-
Elevated Natural Gas Pressure: 7.5" to 11" Water Column - Appliance Issues
I am installing a new swimming pool heater and need to elevate the natural gas pressure at the meter from 7.5" to 11" water column. Will there be any issues with the other appliances with the higher natural gas pressure of 11" W. C.? If there may be a problem, how can I confirm each appliance will work OK with 11" W.C.? My appliances are:
Furnace, Natural gas, Carrier, model # 58UHV1000-20 - 100,000 BTU
Boiler (Radiant Heat), Natural Gas, Prestige Solo 110 - 110,000 BTU
Cooktop, Natural Gas - 40,000 BTU
Grille, Natural Gas - 18,500 BTU
Hot Water Heaters (2) - 68,000 BTU
Thanks in advance for your advice.
-
-
Originally Posted by
Truman
Will there be any issues with the other appliances with the higher natural gas pressure of 11" W. C.?
11" W.C. on natural gas! that's more than LP. you need to call the gas co and ask this question, you will probably need to step up the pipe size is what they will probably tell you. Natural Gas Rating: 3.5" to 5.5 W.C. L.P.Gas Rating: 10" W.C.
__________________________________________________ _______________________
Experience is a hard teacher because she gives the test first, the lesson afterwards" ~ Vernon Law
"It's what you learn after you know it all that counts." ~ John Wooden
"When the teachers become unteachable we're all in trouble" ~ Mr. Bill
"Remember "Pro" is only a name, it's not always a mindset determined to do everything correctly" ~ Mr. Bill
-
Are you sure that pressure you need isnt for propane and not nat gas?

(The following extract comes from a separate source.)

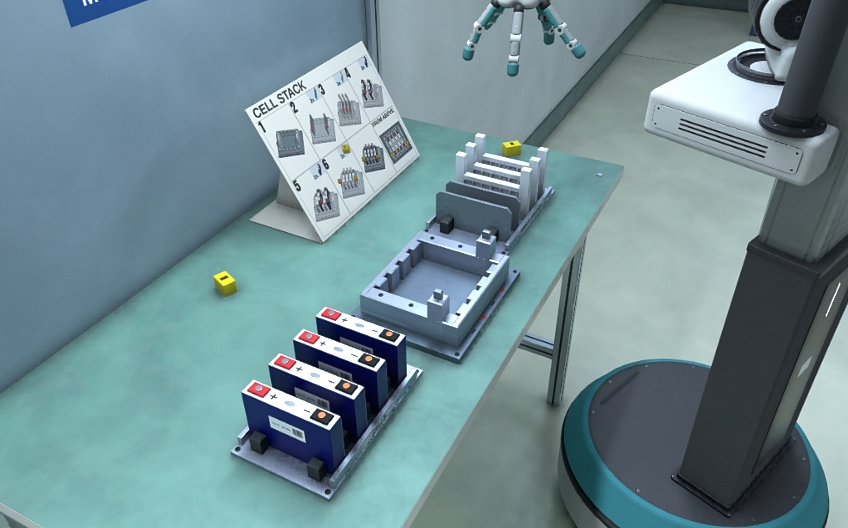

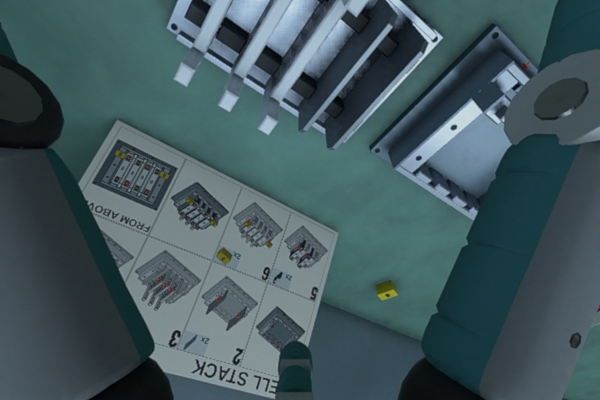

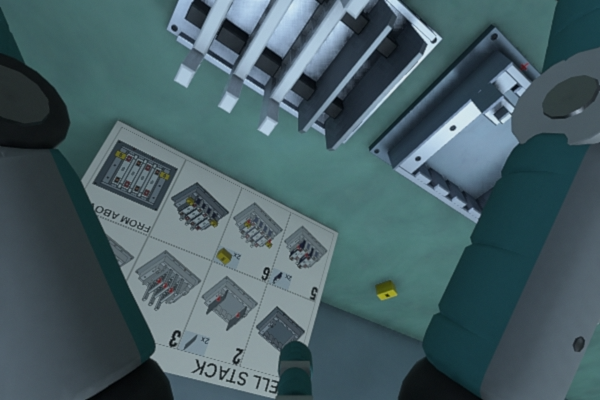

11" on a nat gas line is about double the normal pressure. I can see big bangs in your future if you try and run that high of pressure. Best to call a gas tech or gas plumber about that pool heater.
-
You need a contractor.
Sounds like you got a LP unit.
-
In my neck of the woods you need the local gas co to increase the house pressue.If your area doesn't require that,I still think its a good idea.
After the supply pressure is increased you should turn on each appliance one by one .
I have seen pictures of homes that blew up.It is in no way shape or form a joke,its complete distruction.
Last edited by beenthere; 06-10-2010 at 06:04 PM.
Reason: DIY info
-
I have contacted the gas company and they will be installing the regulator to increase the 'natural' gas pressure to 11.5" water column from 7.5" W.C. The Gas company told me it was my responsibility to ensure the appliances will work OK with the 11.5" W C.
I have a pool contractor installing the new heater, and he has worked with the Gas Company in the past to elevate the gas pressure for other customers.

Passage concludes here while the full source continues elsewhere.